North Carolina shut out by NC State 13-0
So much for North Carolina's efforts to add more emphasis to the rivalry game with North Carolina State.
The Tar Heels managed a season-low yardage output in a 13-0 loss to the Wolfpack on Saturday, their fifth straight loss in the series and their first shutout loss to N.C. State in more than five decades. Outplayed from the start and beaten up physically, North Carolina's players can now look forward to another year of talk about when they'll manage to beat Tom O'Brien's Wolfpack.
''This is a big game in this state,'' interim coach Everett Withers said. ''This is supposed to be a rivalry, and it's supposed to eat at you. It's supposed to get to you when you lose, and you're supposed to remember it, get better and come back the next year and try to do something about it.''
The Wolfpack (5-4, 2-3 Atlantic Coast Conference) ranked in the bottom half of the league's defensive statistics, but shut down freshman runner Giovani Bernard and knocked starting quarterback Bryn Renner from the game by the end of the third quarter to give UNC (6-4, 2-4) its first shutout loss since 2006. The Tar Heels finished with just 165 yards, including 3 on the ground.
The rivalry got a little extra spice late in the week when O'Brien and Withers traded verbal jabs about graduation rates and the lingering NCAA investigation of the UNC program, a departure from the days of former UNC coach Butch Davis playing down the buildup to the game. But the outcome was the same misery for UNC, as N.C. State celebrated its first shutout of UNC since 1960, its first shutout of an ACC opponent in a decade and the first in five seasons under O'Brien.
The only highlight was Bernard becoming the first Tar Heel in 14 years to run for more than 1,000 yards in a season. He managed just 47 yards on 18 carries. Renner left the game with concussion-like symptoms, though he'll have extra time to recover since the Tar Heels are off this week before a Thursday night trip to Virginia Tech on Nov. 17.
''I felt like we tried to play hard,'' Withers said. ''I don't think it had anything to do with intensity, emotion. It was about X's and O's and not blocking and not tackling and not doing those things.''
For the Wolfpack, Mike Glennon threw a touchdown pass to T.J. Graham to lead the offense. James Washington ran for 110 yards
The win marked the first time the Wolfpack had taken five straight meetings with the Tar Heels since 1988-92.
The Wolfpack didn't manage many big plays against a North Carolina defense that played solidly enough to keep the Tar Heels in it, holding N.C. State to 290 total yards. The problem was that defense got absolutely no help from an offense that came in averaging 31 points per game.

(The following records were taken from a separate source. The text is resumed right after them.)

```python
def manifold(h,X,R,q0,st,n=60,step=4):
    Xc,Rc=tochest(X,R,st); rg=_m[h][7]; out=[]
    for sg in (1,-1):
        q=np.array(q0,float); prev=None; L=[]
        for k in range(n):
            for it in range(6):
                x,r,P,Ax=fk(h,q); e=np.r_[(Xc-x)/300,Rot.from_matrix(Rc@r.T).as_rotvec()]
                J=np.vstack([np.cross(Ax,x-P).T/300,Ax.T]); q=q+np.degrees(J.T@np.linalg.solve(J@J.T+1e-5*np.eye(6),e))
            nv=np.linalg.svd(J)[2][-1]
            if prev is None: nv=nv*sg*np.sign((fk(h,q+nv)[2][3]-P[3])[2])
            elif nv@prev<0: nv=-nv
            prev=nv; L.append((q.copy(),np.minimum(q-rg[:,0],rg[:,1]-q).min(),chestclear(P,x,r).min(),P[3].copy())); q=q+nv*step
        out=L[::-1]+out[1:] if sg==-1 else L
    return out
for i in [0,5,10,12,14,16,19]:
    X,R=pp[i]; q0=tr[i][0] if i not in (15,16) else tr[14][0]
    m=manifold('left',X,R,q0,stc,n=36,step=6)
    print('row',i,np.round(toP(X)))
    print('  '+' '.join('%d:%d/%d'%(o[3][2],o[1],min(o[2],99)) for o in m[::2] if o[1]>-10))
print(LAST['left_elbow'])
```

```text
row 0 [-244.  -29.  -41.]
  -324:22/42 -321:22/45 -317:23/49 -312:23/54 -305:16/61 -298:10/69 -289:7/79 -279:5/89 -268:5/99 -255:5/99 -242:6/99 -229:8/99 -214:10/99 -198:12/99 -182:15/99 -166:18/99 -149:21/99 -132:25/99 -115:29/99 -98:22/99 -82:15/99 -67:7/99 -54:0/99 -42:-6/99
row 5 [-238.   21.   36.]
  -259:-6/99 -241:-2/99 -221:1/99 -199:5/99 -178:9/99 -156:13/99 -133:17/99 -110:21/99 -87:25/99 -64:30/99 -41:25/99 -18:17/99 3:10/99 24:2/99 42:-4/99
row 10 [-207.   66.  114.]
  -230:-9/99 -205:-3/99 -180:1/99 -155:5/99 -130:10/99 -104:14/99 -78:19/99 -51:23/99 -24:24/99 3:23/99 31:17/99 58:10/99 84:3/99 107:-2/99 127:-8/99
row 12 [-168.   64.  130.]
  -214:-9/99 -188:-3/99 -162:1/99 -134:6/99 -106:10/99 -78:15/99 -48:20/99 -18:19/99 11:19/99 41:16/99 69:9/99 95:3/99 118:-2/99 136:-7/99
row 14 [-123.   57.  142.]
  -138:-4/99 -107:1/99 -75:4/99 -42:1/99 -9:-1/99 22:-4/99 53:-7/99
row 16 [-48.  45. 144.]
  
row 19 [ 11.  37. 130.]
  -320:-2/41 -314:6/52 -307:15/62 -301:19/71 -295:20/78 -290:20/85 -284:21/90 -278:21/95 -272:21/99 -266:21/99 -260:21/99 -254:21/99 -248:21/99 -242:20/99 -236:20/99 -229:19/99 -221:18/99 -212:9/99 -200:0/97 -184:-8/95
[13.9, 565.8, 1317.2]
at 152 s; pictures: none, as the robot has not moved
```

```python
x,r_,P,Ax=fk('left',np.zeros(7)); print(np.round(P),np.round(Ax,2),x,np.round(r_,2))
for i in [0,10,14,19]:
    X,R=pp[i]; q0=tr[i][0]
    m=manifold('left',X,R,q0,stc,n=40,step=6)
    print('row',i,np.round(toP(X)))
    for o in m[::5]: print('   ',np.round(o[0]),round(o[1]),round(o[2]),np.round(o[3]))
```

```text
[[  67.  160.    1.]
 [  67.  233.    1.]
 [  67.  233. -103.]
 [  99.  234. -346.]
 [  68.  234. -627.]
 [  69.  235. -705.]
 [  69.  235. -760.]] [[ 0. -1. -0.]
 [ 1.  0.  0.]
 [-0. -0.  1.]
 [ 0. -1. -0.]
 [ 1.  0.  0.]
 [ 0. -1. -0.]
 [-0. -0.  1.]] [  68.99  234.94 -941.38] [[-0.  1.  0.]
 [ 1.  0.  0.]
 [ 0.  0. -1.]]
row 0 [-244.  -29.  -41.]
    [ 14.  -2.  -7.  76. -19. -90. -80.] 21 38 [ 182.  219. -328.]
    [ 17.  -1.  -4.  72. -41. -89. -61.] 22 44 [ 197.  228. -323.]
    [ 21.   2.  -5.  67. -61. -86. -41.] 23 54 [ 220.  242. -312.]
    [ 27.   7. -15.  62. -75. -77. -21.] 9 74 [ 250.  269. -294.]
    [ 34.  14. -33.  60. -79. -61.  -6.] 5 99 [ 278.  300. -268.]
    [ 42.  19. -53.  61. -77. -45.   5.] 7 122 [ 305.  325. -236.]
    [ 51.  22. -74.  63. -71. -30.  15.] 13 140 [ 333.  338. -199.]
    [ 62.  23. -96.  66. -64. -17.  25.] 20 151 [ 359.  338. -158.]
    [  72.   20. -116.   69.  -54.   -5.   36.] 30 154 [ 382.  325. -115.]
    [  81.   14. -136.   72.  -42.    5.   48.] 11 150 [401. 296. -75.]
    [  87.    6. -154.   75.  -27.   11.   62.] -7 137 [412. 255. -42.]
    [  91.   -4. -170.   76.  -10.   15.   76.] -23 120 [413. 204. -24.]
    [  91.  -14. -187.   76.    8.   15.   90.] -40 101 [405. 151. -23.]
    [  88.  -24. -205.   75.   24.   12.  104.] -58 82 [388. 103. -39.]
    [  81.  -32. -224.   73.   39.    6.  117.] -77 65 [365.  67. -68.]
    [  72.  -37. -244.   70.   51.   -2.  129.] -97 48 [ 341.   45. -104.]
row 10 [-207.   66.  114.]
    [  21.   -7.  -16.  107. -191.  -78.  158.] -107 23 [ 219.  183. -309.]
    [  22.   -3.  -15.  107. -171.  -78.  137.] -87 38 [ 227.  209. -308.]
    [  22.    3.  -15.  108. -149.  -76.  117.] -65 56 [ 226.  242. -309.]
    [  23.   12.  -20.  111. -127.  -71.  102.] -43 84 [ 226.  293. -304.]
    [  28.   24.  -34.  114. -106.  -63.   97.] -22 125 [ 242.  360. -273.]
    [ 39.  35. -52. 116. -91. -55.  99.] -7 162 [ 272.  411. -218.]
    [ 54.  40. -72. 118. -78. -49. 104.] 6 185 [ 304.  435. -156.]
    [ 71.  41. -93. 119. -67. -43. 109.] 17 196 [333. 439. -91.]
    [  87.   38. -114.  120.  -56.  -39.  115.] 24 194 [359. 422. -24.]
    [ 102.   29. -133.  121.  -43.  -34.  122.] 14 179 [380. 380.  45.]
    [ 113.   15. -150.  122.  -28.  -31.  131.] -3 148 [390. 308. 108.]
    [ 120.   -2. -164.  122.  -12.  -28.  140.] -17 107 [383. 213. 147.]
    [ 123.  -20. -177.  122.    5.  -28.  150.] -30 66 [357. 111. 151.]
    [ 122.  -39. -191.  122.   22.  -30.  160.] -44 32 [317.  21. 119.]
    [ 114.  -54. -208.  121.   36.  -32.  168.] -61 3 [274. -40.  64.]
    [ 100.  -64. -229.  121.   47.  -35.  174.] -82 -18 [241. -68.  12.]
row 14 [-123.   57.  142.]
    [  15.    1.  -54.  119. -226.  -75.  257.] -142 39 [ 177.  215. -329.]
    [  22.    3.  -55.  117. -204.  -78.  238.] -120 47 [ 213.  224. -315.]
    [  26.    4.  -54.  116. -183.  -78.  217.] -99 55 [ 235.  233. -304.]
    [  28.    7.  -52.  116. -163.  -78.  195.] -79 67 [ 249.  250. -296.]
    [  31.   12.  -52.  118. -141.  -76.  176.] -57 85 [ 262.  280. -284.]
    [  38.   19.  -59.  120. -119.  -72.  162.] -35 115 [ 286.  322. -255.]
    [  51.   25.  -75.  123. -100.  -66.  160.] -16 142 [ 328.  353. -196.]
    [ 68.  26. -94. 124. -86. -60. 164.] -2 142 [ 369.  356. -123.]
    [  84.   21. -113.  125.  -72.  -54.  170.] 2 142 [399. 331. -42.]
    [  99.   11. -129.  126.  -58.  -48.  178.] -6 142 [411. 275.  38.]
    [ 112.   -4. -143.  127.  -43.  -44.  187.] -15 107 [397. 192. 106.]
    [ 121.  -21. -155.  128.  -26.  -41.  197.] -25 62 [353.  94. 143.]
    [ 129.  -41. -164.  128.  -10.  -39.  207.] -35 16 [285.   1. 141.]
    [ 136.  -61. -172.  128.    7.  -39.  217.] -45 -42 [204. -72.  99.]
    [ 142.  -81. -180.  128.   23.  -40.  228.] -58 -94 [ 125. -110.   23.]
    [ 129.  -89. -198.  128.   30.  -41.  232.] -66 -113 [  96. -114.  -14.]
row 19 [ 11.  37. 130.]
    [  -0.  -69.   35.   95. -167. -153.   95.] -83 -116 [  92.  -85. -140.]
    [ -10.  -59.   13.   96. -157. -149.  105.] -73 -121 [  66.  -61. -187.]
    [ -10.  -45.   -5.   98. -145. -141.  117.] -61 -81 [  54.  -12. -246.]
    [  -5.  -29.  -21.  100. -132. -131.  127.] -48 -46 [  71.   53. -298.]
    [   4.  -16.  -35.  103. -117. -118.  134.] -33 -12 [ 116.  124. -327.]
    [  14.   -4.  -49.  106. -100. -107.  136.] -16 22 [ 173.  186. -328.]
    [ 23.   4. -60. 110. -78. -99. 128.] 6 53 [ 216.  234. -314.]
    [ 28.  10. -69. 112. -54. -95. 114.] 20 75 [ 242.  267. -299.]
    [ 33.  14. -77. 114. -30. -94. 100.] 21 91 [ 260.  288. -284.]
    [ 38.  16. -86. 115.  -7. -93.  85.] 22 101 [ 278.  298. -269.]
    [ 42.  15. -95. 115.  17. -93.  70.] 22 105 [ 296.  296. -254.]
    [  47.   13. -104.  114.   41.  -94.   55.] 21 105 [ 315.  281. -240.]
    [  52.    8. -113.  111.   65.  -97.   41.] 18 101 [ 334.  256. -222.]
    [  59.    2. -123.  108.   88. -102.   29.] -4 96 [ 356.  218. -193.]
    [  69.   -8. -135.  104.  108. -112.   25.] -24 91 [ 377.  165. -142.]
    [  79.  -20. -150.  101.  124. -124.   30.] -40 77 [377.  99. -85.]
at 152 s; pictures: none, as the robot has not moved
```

N.C. State had allowed three of four ACC opponents to rack up at least 400 yards, but the Tar Heels managed minus-7 yards through the first quarter, 32 through the first half and didn't even crack the 100-yard mark until the final period. Renner threw for 76 yards on 9-for-17 passing with two interceptions before leaving the game late in the third.
The closest thing the Tar Heels had to a big play came when Renner found Dwight Jones with a midrange pass that Jones turned into a 74-yard touchdown run early in the second quarter, but a holding call wiped out the score. In addition, Renner took a hard hit on the throw and got up gingerly. He never looked right the rest of the game, even leaving briefly late in the first half and going to the locker room while Braden Hanson stepped under center.
Hanson took over late in the third and threw for 86 yards with an interception, but he didn't get the Tar Heels any closer to a score than Renner did.